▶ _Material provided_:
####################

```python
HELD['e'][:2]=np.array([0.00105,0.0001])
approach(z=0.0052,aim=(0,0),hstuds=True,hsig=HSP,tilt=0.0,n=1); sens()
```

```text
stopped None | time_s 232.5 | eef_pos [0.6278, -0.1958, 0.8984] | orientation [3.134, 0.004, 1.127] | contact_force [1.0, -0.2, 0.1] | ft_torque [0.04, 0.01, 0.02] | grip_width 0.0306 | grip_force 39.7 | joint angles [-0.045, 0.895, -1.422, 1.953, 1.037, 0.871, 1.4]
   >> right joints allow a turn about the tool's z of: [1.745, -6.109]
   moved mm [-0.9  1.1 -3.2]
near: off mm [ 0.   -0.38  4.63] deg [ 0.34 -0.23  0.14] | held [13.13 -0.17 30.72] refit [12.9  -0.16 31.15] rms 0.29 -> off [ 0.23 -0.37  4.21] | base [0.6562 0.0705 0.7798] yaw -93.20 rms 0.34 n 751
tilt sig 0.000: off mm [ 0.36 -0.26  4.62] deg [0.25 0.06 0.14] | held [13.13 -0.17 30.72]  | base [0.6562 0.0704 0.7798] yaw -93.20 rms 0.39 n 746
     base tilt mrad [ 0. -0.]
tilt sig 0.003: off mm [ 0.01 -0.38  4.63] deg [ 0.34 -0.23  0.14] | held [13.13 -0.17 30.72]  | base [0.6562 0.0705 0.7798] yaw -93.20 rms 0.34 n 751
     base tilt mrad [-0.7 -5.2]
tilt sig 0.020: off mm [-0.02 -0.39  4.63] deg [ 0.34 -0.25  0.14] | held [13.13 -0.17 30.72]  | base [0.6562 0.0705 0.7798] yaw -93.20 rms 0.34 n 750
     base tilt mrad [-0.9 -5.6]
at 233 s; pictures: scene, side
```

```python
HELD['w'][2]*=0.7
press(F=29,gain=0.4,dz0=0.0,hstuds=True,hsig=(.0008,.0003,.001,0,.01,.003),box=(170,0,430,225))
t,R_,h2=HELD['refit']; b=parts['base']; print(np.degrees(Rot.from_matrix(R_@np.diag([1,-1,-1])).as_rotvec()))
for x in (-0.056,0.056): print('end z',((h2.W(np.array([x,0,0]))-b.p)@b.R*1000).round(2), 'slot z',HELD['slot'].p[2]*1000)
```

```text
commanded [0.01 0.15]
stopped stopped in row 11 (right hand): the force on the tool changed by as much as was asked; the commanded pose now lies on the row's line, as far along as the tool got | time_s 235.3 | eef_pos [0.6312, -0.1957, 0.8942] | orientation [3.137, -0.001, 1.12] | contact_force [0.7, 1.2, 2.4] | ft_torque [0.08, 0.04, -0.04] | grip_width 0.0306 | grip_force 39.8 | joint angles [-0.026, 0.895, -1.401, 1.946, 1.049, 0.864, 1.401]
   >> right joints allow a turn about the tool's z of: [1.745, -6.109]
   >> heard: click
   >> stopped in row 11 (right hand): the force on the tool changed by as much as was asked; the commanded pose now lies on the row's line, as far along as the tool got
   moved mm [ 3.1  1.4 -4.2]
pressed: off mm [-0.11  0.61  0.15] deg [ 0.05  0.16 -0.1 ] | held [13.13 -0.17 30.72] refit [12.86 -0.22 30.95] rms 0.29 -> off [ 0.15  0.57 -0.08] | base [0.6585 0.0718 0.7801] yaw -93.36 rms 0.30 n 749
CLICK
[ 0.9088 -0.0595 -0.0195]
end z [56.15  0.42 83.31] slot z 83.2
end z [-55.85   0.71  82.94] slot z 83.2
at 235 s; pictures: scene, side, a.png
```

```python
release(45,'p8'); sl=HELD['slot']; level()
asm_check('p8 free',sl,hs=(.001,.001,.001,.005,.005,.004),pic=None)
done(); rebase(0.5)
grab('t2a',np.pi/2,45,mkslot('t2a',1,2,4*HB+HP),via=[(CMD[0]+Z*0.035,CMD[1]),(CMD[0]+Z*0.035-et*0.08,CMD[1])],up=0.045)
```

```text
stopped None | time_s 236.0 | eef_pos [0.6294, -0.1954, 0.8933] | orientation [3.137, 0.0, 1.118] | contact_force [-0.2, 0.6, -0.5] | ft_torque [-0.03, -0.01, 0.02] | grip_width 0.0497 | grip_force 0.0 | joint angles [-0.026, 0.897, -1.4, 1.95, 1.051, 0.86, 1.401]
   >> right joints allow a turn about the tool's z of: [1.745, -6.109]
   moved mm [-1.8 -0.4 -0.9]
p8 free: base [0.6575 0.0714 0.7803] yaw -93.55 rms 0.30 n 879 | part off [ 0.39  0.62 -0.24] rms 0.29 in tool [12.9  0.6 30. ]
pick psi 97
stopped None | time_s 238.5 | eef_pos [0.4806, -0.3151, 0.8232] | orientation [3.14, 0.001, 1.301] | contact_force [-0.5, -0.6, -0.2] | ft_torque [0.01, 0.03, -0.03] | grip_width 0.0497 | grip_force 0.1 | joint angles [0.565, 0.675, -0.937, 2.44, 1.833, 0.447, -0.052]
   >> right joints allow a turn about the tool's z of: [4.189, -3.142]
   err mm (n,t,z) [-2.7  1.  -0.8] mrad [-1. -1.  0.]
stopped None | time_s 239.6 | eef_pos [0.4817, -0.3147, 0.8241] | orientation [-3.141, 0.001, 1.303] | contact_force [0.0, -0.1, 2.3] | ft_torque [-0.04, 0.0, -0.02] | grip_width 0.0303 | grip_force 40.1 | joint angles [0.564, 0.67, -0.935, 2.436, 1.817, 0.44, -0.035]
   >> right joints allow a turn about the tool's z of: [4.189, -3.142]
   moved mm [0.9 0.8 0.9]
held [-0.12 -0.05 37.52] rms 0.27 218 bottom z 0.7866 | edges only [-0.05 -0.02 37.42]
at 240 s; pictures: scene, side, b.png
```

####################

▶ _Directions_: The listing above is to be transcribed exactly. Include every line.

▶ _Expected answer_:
```python
HELD['e'][:2]=np.array([0.00105,0.0001])
approach(z=0.0052,aim=(0,0),hstuds=True,hsig=HSP,tilt=0.0,n=1); sens()
```

```text
stopped None | time_s 232.5 | eef_pos [0.6278, -0.1958, 0.8984] | orientation [3.134, 0.004, 1.127] | contact_force [1.0, -0.2, 0.1] | ft_torque [0.04, 0.01, 0.02] | grip_width 0.0306 | grip_force 39.7 | joint angles [-0.045, 0.895, -1.422, 1.953, 1.037, 0.871, 1.4]
   >> right joints allow a turn about the tool's z of: [1.745, -6.109]
   moved mm [-0.9  1.1 -3.2]
near: off mm [ 0.   -0.38  4.63] deg [ 0.34 -0.23  0.14] | held [13.13 -0.17 30.72] refit [12.9  -0.16 31.15] rms 0.29 -> off [ 0.23 -0.37  4.21] | base [0.6562 0.0705 0.7798] yaw -93.20 rms 0.34 n 751
tilt sig 0.000: off mm [ 0.36 -0.26  4.62] deg [0.25 0.06 0.14] | held [13.13 -0.17 30.72]  | base [0.6562 0.0704 0.7798] yaw -93.20 rms 0.39 n 746
     base tilt mrad [ 0. -0.]
tilt sig 0.003: off mm [ 0.01 -0.38  4.63] deg [ 0.34 -0.23  0.14] | held [13.13 -0.17 30.72]  | base [0.6562 0.0705 0.7798] yaw -93.20 rms 0.34 n 751
     base tilt mrad [-0.7 -5.2]
tilt sig 0.020: off mm [-0.02 -0.39  4.63] deg [ 0.34 -0.25  0.14] | held [13.13 -0.17 30.72]  | base [0.6562 0.0705 0.7798] yaw -93.20 rms 0.34 n 750
     base tilt mrad [-0.9 -5.6]
at 233 s; pictures: scene, side
```

```python
HELD['w'][2]*=0.7
press(F=29,gain=0.4,dz0=0.0,hstuds=True,hsig=(.0008,.0003,.001,0,.01,.003),box=(170,0,430,225))
t,R_,h2=HELD['refit']; b=parts['base']; print(np.degrees(Rot.from_matrix(R_@np.diag([1,-1,-1])).as_rotvec()))
for x in (-0.056,0.056): print('end z',((h2.W(np.array([x,0,0]))-b.p)@b.R*1000).round(2), 'slot z',HELD['slot'].p[2]*1000)
```

```text
commanded [0.01 0.15]
stopped stopped in row 11 (right hand): the force on the tool changed by as much as was asked; the commanded pose now lies on the row's line, as far along as the tool got | time_s 235.3 | eef_pos [0.6312, -0.1957, 0.8942] | orientation [3.137, -0.001, 1.12] | contact_force [0.7, 1.2, 2.4] | ft_torque [0.08, 0.04, -0.04] | grip_width 0.0306 | grip_force 39.8 | joint angles [-0.026, 0.895, -1.401, 1.946, 1.049, 0.864, 1.401]
   >> right joints allow a turn about the tool's z of: [1.745, -6.109]
   >> heard: click
   >> stopped in row 11 (right hand): the force on the tool changed by as much as was asked; the commanded pose now lies on the row's line, as far along as the tool got
   moved mm [ 3.1  1.4 -4.2]
pressed: off mm [-0.11  0.61  0.15] deg [ 0.05  0.16 -0.1 ] | held [13.13 -0.17 30.72] refit [12.86 -0.22 30.95] rms 0.29 -> off [ 0.15  0.57 -0.08] | base [0.6585 0.0718 0.7801] yaw -93.36 rms 0.30 n 749
CLICK
[ 0.9088 -0.0595 -0.0195]
end z [56.15  0.42 83.31] slot z 83.2
end z [-55.85   0.71  82.94] slot z 83.2
at 235 s; pictures: scene, side, a.png
```

```python
release(45,'p8'); sl=HELD['slot']; level()
asm_check('p8 free',sl,hs=(.001,.001,.001,.005,.005,.004),pic=None)
done(); rebase(0.5)
grab('t2a',np.pi/2,45,mkslot('t2a',1,2,4*HB+HP),via=[(CMD[0]+Z*0.035,CMD[1]),(CMD[0]+Z*0.035-et*0.08,CMD[1])],up=0.045)
```

```text
stopped None | time_s 236.0 | eef_pos [0.6294, -0.1954, 0.8933] | orientation [3.137, 0.0, 1.118] | contact_force [-0.2, 0.6, -0.5] | ft_torque [-0.03, -0.01, 0.02] | grip_width 0.0497 | grip_force 0.0 | joint angles [-0.026, 0.897, -1.4, 1.95, 1.051, 0.86, 1.401]
   >> right joints allow a turn about the tool's z of: [1.745, -6.109]
   moved mm [-1.8 -0.4 -0.9]
p8 free: base [0.6575 0.0714 0.7803] yaw -93.55 rms 0.30 n 879 | part off [ 0.39  0.62 -0.24] rms 0.29 in tool [12.9  0.6 30. ]
pick psi 97
stopped None | time_s 238.5 | eef_pos [0.4806, -0.3151, 0.8232] | orientation [3.14, 0.001, 1.301] | contact_force [-0.5, -0.6, -0.2] | ft_torque [0.01, 0.03, -0.03] | grip_width 0.0497 | grip_force 0.1 | joint angles [0.565, 0.675, -0.937, 2.44, 1.833, 0.447, -0.052]
   >> right joints allow a turn about the tool's z of: [4.189, -3.142]
   err mm (n,t,z) [-2.7  1.  -0.8] mrad [-1. -1.  0.]
stopped None | time_s 239.6 | eef_pos [0.4817, -0.3147, 0.8241] | orientation [-3.141, 0.001, 1.303] | contact_force [0.0, -0.1, 2.3] | ft_torque [-0.04, 0.0, -0.02] | grip_width 0.0303 | grip_force 40.1 | joint angles [0.564, 0.67, -0.935, 2.436, 1.817, 0.44, -0.035]
   >> right joints allow a turn about the tool's z of: [4.189, -3.142]
   moved mm [0.9 0.8 0.9]
held [-0.12 -0.05 37.52] rms 0.27 218 bottom z 0.7866 | edges only [-0.05 -0.02 37.42]
at 240 s; pictures: scene, side, b.png
```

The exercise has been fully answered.